Big Data on the Road

Getting from point A to point B has been one of humanity’s greatest preoccupations throughout history. While we’ve developed new methods of transportation such as railroads, cars, trucks, and airplanes, they never seem to be fast enough. Big data could make transportation even easier by making it possible to build systems that recognize traffic flows and respond quickly without any human intervention.

Traffic Lights

Take the humble traffic light. These things not only keep us safe, but also direct the flow of traffic in an orderly way to get us where we’re going.

The only problem is when people aren’t quite so orderly. A lot of these lights are programmed in isolation based on what an engineer thought would be “normal” traffic. If you’ve been stuck bumper-to-bumper after a sporting event or concert, then you’ll know how bad this can be.

A traffic system using big data can eliminate these headaches. A system could monitor the flow of traffic on the roads. It could adjust the flow of traffic based on the conditions it sees.
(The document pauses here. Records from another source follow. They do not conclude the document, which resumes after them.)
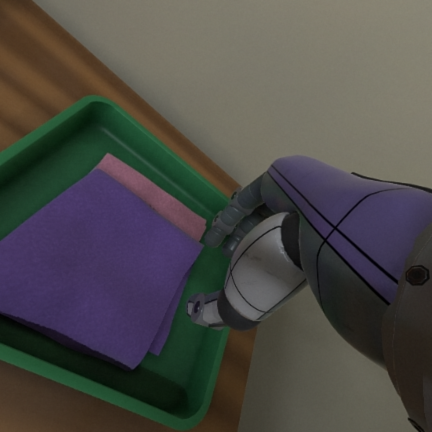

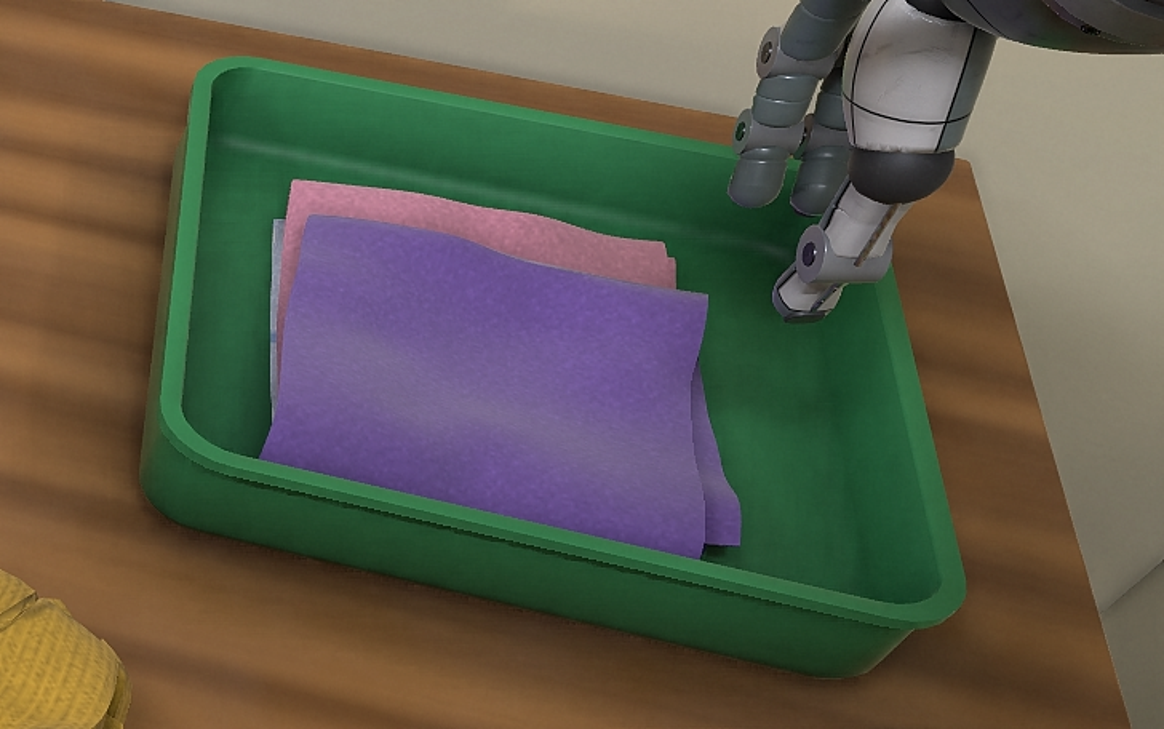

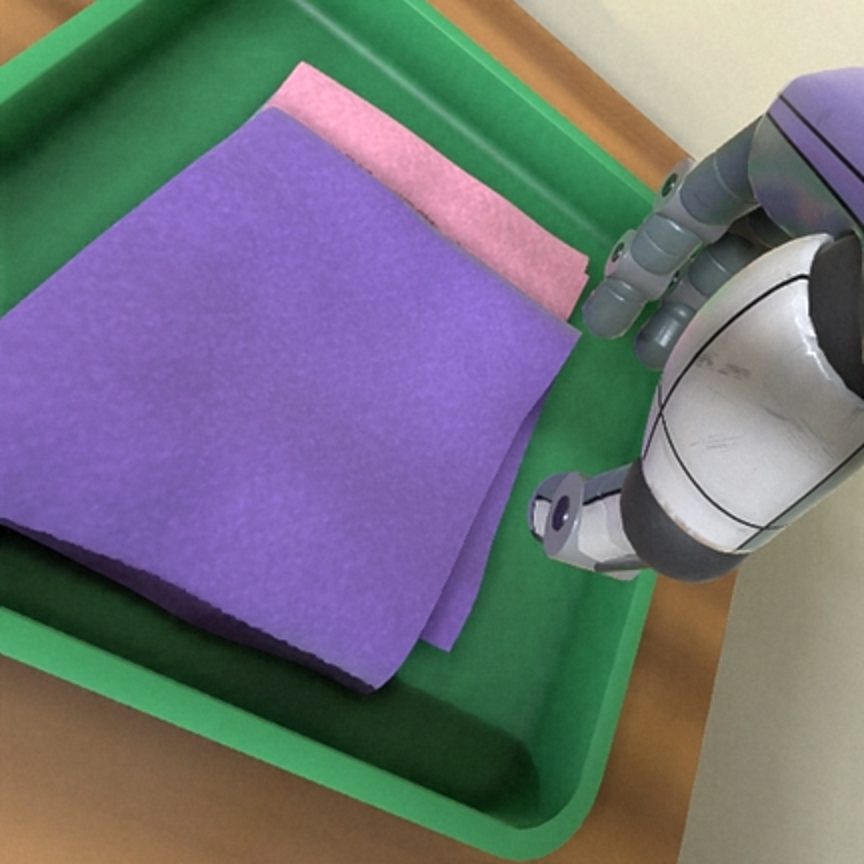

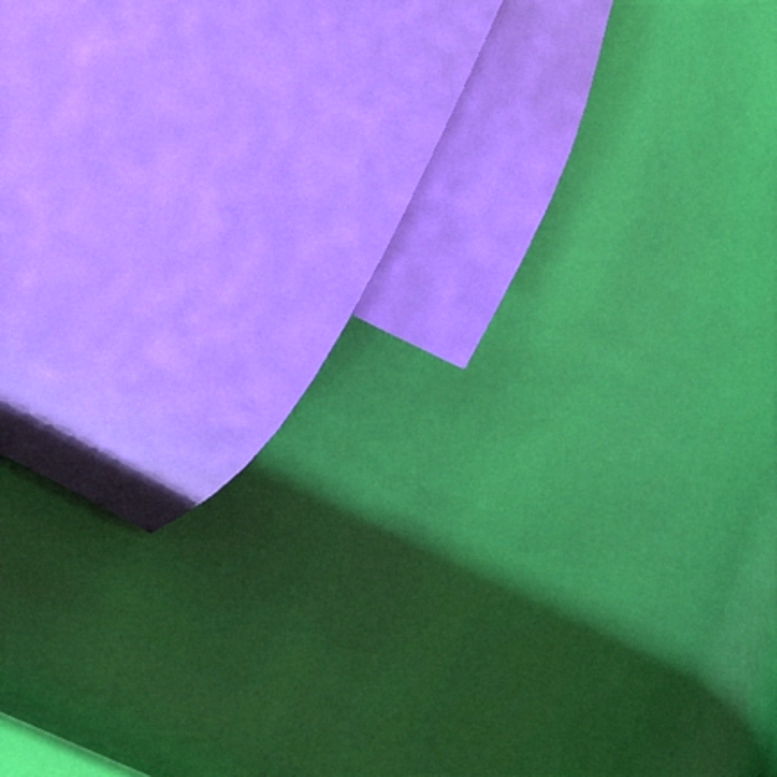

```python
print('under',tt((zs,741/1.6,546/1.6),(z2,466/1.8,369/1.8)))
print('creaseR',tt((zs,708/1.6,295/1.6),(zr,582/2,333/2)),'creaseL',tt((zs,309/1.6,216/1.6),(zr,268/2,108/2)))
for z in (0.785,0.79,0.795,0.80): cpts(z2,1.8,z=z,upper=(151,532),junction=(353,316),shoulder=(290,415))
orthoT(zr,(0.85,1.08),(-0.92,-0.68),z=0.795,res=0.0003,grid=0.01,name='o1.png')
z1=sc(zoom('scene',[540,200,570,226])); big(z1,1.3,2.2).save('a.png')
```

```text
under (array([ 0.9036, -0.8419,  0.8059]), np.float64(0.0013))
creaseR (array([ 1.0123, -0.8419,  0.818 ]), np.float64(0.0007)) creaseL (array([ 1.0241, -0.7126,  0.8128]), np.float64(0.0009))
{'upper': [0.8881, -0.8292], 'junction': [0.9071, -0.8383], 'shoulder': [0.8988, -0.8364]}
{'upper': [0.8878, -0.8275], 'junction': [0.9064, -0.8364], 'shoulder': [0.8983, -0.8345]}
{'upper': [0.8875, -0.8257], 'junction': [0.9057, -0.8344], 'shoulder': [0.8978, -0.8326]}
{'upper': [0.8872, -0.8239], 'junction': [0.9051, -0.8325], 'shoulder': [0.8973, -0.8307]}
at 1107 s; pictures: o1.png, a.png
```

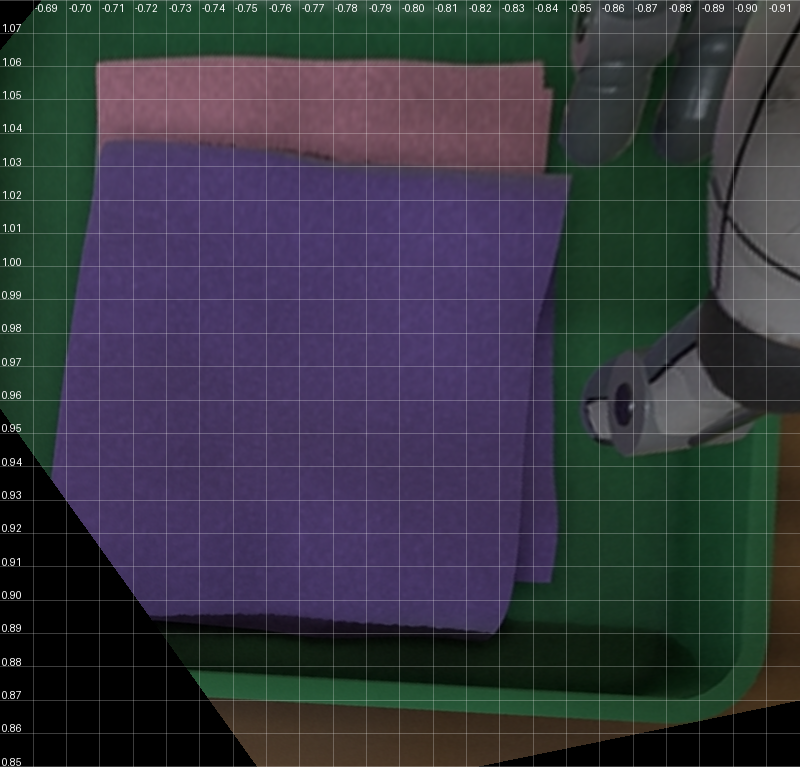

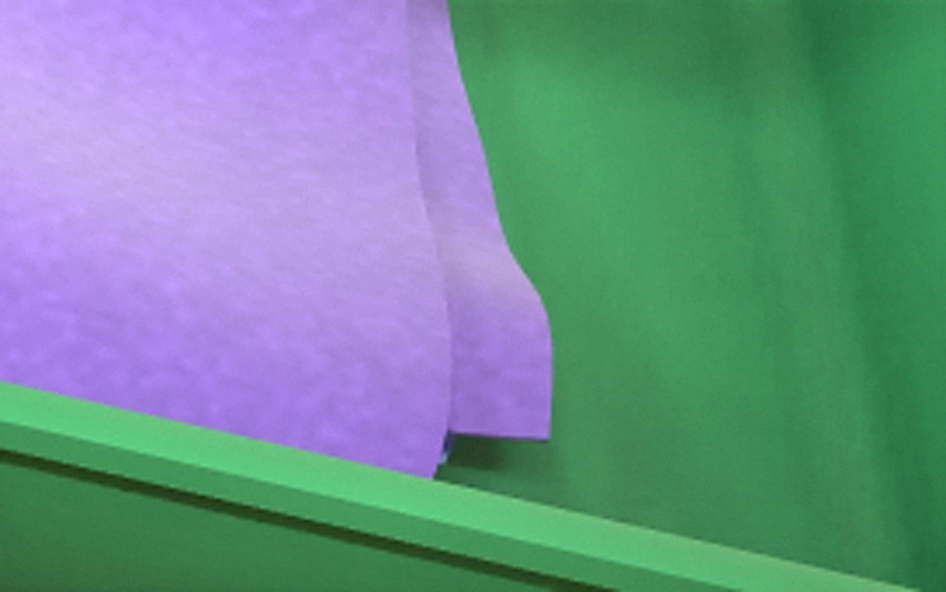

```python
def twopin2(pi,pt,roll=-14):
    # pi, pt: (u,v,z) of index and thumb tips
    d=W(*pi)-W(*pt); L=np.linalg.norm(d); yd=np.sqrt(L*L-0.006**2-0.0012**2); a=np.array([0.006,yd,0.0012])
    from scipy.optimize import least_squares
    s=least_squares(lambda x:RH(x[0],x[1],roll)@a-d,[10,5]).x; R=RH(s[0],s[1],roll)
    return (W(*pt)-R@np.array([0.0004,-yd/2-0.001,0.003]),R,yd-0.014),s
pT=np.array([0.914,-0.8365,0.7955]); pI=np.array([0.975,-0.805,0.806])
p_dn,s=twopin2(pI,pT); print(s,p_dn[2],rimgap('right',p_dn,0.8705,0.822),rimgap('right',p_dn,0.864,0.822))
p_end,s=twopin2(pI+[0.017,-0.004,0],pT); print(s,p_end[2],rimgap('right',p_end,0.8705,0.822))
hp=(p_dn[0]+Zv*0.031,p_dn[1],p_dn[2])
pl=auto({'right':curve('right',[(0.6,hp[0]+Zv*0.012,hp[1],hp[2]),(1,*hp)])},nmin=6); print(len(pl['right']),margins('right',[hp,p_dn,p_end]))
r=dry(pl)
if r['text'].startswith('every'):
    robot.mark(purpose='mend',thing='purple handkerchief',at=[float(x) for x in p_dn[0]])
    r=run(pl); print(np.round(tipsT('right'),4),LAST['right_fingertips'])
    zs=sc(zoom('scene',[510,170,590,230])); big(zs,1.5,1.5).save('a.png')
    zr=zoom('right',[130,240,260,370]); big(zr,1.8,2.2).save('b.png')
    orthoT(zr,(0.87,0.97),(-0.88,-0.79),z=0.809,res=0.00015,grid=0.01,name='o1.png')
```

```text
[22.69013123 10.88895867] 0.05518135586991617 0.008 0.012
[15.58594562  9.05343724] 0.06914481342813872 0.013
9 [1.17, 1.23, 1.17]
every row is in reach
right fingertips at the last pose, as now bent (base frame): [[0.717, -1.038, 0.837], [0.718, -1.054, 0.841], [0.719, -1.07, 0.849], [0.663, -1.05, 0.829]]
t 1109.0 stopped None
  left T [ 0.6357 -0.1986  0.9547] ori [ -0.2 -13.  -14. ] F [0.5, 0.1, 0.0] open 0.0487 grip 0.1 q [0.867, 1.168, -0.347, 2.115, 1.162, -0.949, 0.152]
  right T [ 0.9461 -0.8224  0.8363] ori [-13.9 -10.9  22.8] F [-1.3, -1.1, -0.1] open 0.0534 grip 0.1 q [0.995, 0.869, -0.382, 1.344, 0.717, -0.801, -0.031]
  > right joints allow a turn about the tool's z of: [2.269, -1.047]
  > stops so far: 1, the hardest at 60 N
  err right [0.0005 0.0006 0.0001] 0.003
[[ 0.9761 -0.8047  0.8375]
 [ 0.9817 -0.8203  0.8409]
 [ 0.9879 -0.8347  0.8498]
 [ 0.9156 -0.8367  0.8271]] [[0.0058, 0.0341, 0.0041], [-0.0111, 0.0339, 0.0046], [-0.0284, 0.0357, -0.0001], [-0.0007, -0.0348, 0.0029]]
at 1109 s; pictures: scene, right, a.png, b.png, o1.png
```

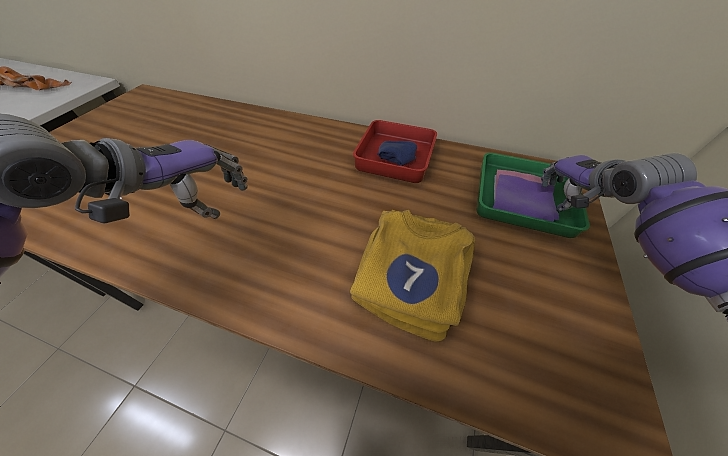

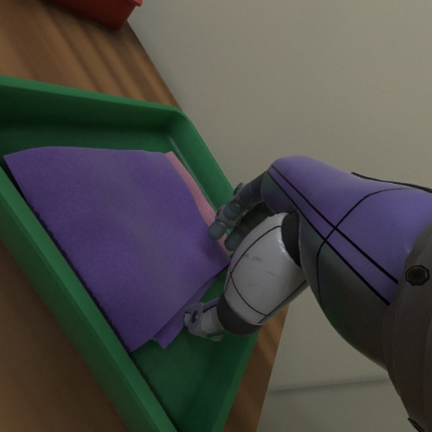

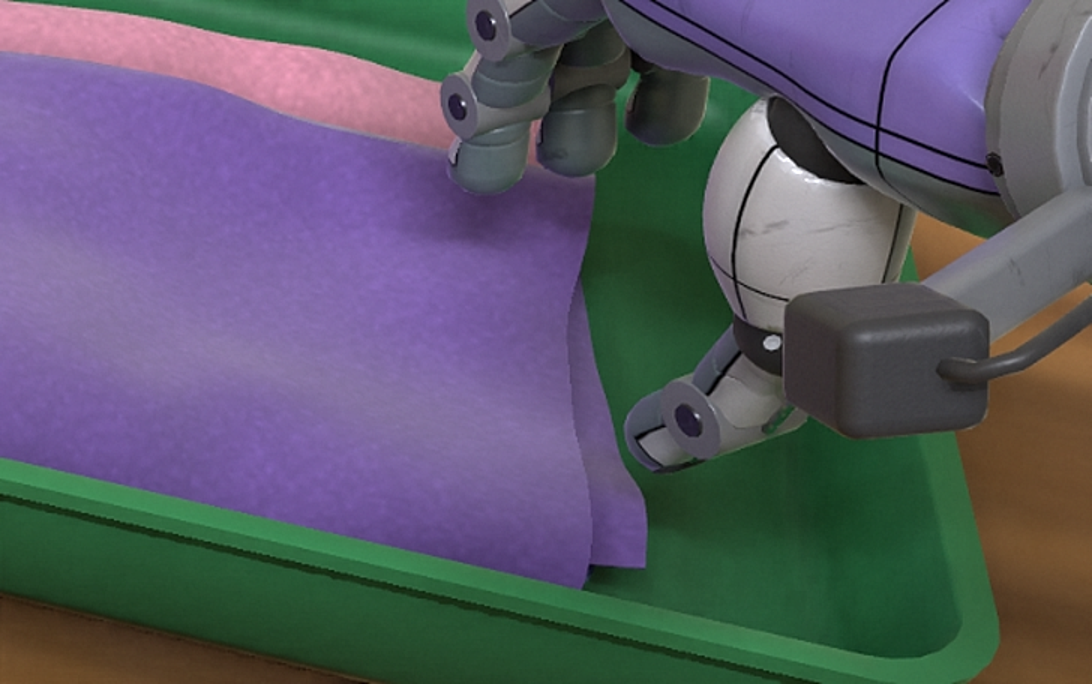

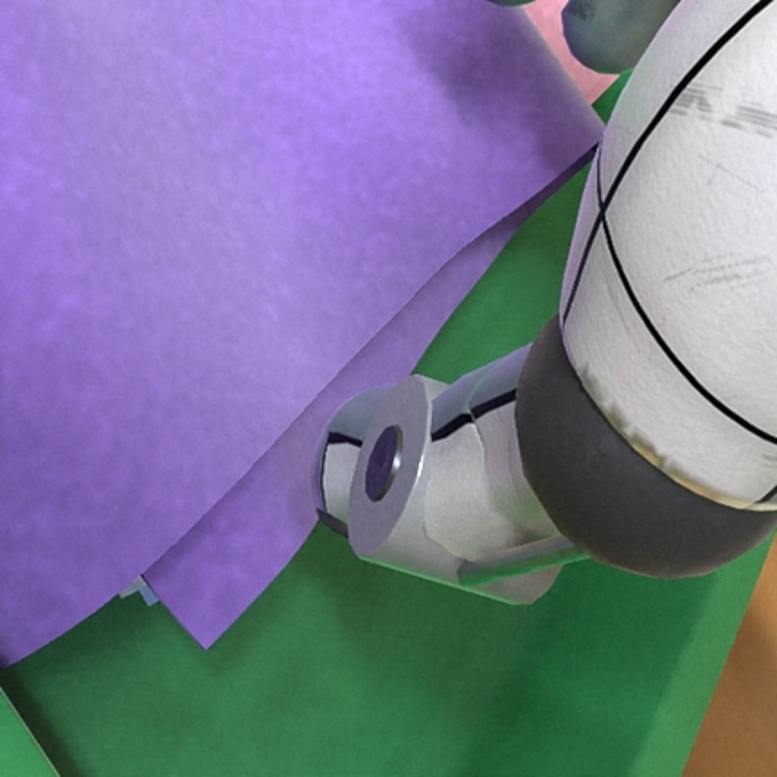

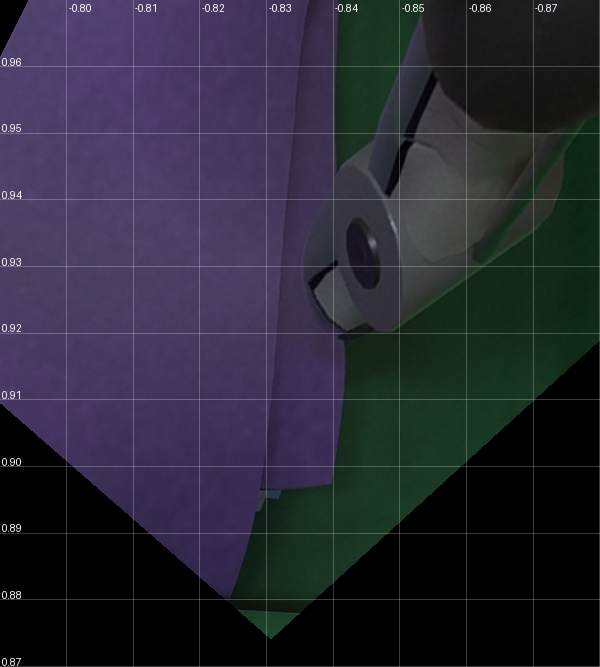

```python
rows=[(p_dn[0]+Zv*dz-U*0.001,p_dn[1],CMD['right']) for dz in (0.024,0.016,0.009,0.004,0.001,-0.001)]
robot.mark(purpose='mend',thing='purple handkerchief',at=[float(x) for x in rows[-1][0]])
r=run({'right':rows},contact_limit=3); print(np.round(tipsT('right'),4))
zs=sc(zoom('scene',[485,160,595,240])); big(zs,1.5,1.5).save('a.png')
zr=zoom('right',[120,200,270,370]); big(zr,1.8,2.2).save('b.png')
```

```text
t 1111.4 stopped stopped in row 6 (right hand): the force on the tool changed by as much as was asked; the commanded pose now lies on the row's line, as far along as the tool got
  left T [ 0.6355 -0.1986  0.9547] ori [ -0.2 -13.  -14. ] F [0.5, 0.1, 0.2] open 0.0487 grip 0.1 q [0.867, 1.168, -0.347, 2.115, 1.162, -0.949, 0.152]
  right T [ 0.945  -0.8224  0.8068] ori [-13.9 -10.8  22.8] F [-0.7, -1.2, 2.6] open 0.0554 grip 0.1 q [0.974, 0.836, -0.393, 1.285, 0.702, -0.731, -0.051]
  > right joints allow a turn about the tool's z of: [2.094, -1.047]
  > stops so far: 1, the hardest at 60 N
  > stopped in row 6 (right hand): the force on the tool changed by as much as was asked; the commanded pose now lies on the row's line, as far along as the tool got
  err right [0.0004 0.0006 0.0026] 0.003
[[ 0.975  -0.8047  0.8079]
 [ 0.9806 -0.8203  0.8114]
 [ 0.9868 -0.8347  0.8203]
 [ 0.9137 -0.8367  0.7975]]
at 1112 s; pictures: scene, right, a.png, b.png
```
For example, in light traffic it could use the standard timings. In heavy traffic, it could keep the green lights going longer in a certain direction. Los Angeles has already synchronized its traffic lights.

Connected Cars

A number of new cars are being sold as “connected cars” with an internet connection. Most of the time, they’re used to sync with smartphones to play music over the car stereo or serve as a hands-free device for phone calls.

They also have a lot of diagnostic information on the engines and can report back to mechanics when the engines need maintenance. A smart traffic control system can make use of these connected cars. The system could query the car and see that its engine is idling, or that the car is accelerating and braking repeatedly. If it notices a lot of these at once, the system will know that there’s a traffic jam.

The system can start adjusting the timing of traffic lights once again without the need for an engineer to watch the traffic and guess light timings that might work. The system will get immediate feedback and be able to react in real time.

Pollution Monitoring

Many areas have installed monitors to track air quality. With a warming planet, we’re going to have to encourage people to keep the air as clean as possible.

While air quality monitors are useful for seeing what the atmosphere is doing, just like traffic lights, they’re all isolated from each other. A big data system can use this information to track the most heavily polluted areas and then help authorities take action.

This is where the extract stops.